A application created to expose more than a hundred muslim women has generated a strong controversy in India where this Tuesday, January 4, two people have been arrested in relation to the now withdrawn app, between reports of increasing attacks against minorities.
A 21-year-old student was detained and brought before a Mumbai court, showed there NDTV television, and a woman was also arrested as the main accused of creating the app, the western city police said.
“Why am I so disgusted, but not surprised, that it could have been a woman?” The journalist asked on Twitter. Ismat Ara one of dozens of Muslim women whose face appeared on the app. “We have been sold and auctioned online“He added in another message.
Ara filed a complaint on January 1 before the Capital Police, which he shared on Twitter, in which he demanded the opening of an investigation “against a group of unknown people who want to harass and insult Muslim women on social networks and on the internet. ”.
The journalist discovered her face that day in an application, as did dozens of other women belonging to the Muslim minority of the India a religion followed by 14.2% of the country’s inhabitants.
“Your ‘bulli bai’ of the day is @IsmatAraa”, along with a photograph of Ara the now eliminated application pointed out, a term that, as the journalist explained, is “used exclusively against Muslim women” and “with the intention of humiliating and insult ”.
The application has generated outrage in part of the country, and the Minister of Telecommunications, Ashwini Vaishnaw He affirmed last Saturday that the Indian Government is “working” together with the Police of New Delhi and Bombay in the case.
But beyond official statements, numerous human rights organizations have denounced an increase in attacks against religious minorities under the government of the Hindu nationalist Bharatiya Janata Party (BJP).
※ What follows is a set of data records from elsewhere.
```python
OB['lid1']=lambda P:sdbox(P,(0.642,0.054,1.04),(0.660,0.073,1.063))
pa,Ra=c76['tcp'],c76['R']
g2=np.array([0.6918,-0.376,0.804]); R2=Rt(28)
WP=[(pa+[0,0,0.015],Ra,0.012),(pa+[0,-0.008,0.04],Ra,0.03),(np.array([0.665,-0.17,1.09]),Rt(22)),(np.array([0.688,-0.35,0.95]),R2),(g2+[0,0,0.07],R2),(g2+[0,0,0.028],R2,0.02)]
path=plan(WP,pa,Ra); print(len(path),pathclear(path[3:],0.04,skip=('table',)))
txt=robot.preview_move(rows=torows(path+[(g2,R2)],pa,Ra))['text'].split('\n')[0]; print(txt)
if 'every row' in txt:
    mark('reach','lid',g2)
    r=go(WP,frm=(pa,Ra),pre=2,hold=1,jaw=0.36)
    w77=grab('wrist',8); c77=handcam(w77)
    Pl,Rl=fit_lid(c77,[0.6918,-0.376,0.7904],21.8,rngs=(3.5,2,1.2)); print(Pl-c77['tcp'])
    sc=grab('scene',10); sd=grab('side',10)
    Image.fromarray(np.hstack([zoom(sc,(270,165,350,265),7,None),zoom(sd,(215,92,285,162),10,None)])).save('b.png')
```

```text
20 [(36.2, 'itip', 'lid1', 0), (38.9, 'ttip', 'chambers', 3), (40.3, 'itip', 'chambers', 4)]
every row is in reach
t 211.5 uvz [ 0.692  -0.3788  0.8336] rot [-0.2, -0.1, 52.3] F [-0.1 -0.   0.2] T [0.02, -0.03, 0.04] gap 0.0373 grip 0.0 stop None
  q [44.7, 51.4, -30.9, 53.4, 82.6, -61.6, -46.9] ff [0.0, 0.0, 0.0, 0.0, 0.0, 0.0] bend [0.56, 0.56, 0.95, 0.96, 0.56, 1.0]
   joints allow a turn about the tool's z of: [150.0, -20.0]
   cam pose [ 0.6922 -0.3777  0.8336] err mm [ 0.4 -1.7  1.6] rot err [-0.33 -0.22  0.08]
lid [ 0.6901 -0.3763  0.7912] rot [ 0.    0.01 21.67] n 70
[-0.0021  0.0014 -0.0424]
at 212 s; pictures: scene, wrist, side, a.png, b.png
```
As Ara pointed out, it is not the first time that an application with images of Muslim women has appeared.
It is a new version of Sulli Deals, a similar platform created in July of last year that “auctioned” dozens of Muslim women with an equally pejorative Hindi term.
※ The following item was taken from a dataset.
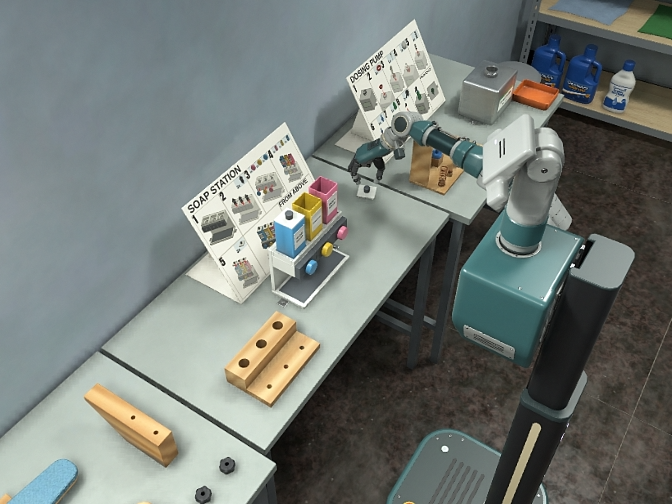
Just two weeks ago and during a religious assembly in the northern city of Haridwar, attendees called for the killing of Muslims, an event that caused outrage in the Asian country due to the slowness of the authorities and the Police in acting against the organizers .
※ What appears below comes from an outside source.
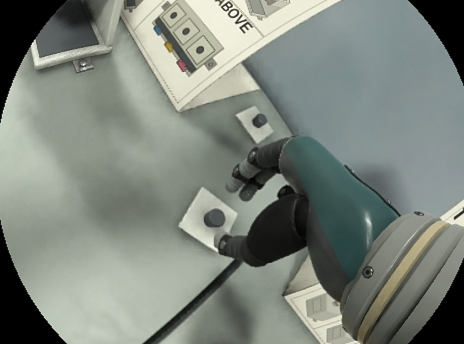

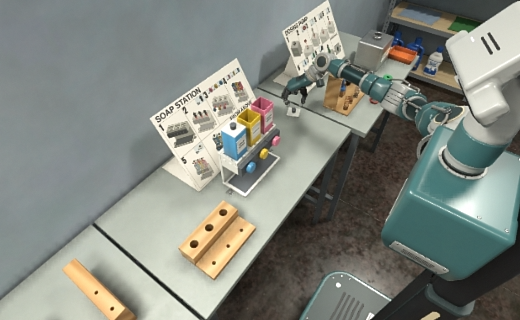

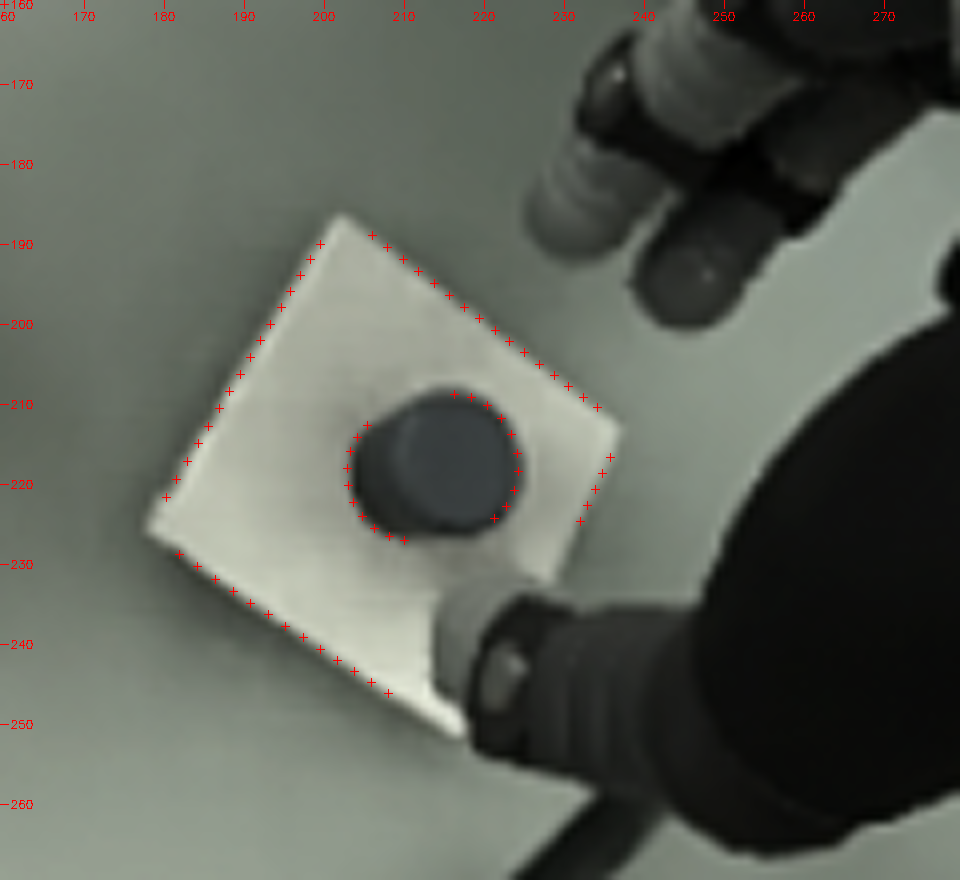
The Christian minority, which represents 2.3% of the population according to the last census of 2011, has also recently suffered a wave of attacks, especially in the southern state of Karnataka.
The Popular Union for Civil Liberties (PUCL) denounced 39 cases of hate crimes against Christians in the region in December and mentioned that it is drafting a controversial law to prohibit forced conversions, while the Association for the Protection of Civil Rights last year verified 300 cases of violence against christians in 21 states.